Spacs: advisers face their own reckoning in regulatory crackdown


Even science fiction needs to be anchored in some reality. No wonder that the first big US regulatory crackdown on special purpose acquisition companies focuses on something called a “microwave electrothermal water plasma thruster”.

Last year, satellite start-up Momentus used this nascent propulsion technology to go public at a $1.2bn valuation in a blank-cheque reverse merger. The US Securities and Exchange Commission has since announced an enforcement action against the Momentus founder as well as the Spac. The watchdog felt public investors had been misled about the viability of the thruster and, by extension, Momentus. 

Dozens of space-age companies, long on hype and short on income, have listed their shares via Spacs. The SEC action correctly puts pressure on Spac sponsors — often big name investors or Wall Street banks — to conduct proper due diligence on target businesses before making starry promises to investors. One group deserving of scrutiny are the white-shoe investment banks and law firms. These well-respected groups have happily chased the reverse-merger mania. They can also provide an unwarranted veneer of respectability to Spac deals, as the Momentus rebuke reveals.

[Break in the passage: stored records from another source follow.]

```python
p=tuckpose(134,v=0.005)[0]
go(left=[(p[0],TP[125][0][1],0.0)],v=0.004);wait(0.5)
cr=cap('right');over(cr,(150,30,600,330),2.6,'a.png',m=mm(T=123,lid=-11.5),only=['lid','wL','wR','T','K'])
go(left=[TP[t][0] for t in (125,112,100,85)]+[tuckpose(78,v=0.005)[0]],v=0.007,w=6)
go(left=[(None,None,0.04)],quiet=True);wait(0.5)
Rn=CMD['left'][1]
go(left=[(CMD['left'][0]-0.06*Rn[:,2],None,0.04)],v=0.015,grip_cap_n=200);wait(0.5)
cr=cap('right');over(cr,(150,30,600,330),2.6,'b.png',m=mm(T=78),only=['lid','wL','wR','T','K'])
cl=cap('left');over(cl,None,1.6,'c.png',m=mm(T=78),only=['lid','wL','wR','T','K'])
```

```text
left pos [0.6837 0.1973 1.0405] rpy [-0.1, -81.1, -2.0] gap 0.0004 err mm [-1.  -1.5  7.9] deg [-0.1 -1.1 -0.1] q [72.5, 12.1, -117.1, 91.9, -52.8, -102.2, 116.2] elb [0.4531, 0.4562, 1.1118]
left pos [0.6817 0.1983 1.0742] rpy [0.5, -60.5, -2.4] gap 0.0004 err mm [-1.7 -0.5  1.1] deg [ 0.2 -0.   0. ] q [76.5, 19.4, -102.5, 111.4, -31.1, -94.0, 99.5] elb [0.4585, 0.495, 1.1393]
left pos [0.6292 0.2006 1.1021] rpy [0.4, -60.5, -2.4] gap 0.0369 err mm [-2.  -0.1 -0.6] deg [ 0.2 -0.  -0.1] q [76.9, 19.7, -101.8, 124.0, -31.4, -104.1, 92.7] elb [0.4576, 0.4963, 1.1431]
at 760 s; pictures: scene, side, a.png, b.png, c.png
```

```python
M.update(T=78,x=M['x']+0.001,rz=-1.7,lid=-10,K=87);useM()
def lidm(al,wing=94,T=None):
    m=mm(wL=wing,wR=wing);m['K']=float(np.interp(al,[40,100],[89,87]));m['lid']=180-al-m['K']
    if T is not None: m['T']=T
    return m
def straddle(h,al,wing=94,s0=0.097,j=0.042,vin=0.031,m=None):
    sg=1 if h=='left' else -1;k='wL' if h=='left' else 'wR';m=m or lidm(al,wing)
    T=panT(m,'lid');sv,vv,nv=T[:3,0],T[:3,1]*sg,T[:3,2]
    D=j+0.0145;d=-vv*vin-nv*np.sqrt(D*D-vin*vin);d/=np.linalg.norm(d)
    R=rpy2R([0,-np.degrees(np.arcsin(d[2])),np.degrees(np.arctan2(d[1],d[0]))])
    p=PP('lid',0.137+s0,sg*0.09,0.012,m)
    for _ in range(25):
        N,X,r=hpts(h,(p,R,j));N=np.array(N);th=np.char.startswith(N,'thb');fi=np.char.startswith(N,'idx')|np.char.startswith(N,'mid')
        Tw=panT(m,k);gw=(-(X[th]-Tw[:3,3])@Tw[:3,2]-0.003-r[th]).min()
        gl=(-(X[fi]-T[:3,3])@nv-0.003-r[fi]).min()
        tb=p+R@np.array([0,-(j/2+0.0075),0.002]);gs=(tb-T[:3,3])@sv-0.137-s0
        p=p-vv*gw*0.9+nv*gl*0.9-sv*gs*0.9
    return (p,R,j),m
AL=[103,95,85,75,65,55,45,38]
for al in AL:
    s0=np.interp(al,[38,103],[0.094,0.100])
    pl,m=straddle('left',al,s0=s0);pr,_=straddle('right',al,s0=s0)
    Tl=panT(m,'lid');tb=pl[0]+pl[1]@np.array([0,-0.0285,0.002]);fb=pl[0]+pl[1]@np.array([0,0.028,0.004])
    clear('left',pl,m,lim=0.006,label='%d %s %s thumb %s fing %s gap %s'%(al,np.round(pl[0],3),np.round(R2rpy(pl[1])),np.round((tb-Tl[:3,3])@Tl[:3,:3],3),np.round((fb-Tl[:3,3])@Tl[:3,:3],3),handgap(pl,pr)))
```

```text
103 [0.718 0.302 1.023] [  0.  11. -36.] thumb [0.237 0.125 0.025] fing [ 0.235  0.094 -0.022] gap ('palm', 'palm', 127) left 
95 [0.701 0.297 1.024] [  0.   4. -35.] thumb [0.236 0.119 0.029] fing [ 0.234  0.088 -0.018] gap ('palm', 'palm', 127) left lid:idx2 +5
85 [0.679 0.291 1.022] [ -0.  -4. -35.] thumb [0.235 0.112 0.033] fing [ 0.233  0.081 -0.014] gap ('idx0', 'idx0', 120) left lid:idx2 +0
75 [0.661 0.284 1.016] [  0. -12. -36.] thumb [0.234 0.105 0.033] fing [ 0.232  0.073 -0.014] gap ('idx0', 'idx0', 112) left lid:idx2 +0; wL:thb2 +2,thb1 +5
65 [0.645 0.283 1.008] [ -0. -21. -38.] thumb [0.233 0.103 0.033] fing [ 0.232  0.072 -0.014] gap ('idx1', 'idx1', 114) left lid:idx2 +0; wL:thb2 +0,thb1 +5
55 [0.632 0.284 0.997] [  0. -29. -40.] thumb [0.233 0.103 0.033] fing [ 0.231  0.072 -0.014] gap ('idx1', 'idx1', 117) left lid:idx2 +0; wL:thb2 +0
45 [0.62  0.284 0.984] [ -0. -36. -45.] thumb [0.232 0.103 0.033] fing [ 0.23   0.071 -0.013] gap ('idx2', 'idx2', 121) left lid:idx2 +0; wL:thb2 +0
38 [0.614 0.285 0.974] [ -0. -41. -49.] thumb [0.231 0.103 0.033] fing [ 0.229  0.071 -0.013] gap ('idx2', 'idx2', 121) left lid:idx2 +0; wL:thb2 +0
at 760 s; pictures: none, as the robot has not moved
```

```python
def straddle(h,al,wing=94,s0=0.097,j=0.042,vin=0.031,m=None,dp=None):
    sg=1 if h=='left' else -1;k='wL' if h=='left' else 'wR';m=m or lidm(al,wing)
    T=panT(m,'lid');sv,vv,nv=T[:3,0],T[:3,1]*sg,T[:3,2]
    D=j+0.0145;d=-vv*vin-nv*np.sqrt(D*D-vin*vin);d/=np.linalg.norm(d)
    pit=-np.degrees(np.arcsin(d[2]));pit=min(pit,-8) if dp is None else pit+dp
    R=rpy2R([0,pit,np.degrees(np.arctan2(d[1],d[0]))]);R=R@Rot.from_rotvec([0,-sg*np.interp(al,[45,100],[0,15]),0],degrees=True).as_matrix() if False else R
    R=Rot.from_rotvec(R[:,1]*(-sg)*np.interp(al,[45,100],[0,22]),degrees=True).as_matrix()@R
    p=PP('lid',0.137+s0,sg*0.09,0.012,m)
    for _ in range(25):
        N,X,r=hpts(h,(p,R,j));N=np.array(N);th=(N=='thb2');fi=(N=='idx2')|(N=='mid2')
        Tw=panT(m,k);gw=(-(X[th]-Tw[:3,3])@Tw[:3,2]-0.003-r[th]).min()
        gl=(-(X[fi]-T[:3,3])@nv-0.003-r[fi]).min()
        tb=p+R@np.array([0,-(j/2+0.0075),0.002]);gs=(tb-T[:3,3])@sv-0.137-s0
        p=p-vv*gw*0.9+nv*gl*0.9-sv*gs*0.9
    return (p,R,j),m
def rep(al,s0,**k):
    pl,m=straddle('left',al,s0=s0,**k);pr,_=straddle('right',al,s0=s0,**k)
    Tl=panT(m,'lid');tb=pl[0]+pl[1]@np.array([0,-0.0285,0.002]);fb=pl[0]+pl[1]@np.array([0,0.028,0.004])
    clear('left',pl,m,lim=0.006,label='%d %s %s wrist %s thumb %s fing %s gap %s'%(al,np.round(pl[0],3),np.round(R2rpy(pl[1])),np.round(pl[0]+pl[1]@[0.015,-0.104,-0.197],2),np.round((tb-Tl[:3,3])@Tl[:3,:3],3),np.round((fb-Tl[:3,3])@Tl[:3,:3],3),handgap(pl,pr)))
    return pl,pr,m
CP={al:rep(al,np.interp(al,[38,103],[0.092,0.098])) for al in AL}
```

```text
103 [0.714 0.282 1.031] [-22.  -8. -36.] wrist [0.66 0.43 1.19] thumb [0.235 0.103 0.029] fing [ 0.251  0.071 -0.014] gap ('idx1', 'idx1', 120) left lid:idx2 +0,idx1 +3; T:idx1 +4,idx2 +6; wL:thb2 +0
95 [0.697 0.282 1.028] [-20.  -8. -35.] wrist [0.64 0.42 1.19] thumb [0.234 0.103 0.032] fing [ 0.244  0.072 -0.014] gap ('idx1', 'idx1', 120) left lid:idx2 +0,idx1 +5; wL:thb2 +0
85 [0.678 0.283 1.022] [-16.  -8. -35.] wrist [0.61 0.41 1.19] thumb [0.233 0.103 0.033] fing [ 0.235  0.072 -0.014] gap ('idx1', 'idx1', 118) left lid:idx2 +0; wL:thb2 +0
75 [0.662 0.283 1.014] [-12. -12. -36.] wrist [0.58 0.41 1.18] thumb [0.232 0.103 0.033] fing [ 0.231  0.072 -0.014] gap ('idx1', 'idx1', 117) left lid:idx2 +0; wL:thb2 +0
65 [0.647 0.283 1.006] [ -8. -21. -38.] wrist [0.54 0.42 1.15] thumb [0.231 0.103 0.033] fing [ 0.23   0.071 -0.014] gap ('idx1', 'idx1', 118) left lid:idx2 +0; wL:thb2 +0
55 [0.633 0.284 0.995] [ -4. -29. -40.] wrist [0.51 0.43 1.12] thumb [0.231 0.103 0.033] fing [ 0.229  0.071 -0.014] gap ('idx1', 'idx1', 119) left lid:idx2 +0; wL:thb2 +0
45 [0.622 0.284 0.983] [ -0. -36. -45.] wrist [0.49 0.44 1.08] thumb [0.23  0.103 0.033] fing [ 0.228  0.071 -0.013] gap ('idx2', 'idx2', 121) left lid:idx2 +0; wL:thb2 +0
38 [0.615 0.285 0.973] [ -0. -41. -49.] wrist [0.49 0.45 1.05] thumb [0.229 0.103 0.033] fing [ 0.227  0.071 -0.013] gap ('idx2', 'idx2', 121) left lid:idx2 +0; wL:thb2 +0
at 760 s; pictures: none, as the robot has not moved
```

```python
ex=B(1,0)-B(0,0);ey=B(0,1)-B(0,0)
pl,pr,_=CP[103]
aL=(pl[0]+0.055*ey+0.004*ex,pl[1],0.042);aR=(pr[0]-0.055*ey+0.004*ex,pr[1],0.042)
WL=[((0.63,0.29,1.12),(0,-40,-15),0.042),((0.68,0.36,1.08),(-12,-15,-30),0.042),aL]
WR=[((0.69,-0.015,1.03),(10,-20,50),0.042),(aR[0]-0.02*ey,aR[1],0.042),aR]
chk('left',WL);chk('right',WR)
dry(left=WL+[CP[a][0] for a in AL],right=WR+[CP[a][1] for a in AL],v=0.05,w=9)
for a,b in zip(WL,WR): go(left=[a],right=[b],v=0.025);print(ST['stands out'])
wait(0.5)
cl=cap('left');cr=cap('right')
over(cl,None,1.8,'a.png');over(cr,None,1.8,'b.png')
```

Spac deals provide excellent fees-for-service to banks and law firms. These include capital markets and advisory fees. Spac sponsors tend to raise even more funds with successive vehicles. Bank bosses this year have specifically pointed them out as driving record-setting profits.

The SEC noted that even if Momentus exaggerated about its thruster technology to Stable Road, the Spac, the latter still should have vetted the claims of its merger partner. Due diligence, the SEC claims, sometimes gets short shrift due to juicy profits accruing to Spac sponsors when a deal closes. For advisers, basic document drafting and simplistic valuation analysis may appeal more than asking thorny questions about technology.

A recent report says the SEC has begun studying the roles of investment banks in Spac deals and their own tangled incentives. The accountability of these gatekeepers must be a critical part of the Spac oversight system.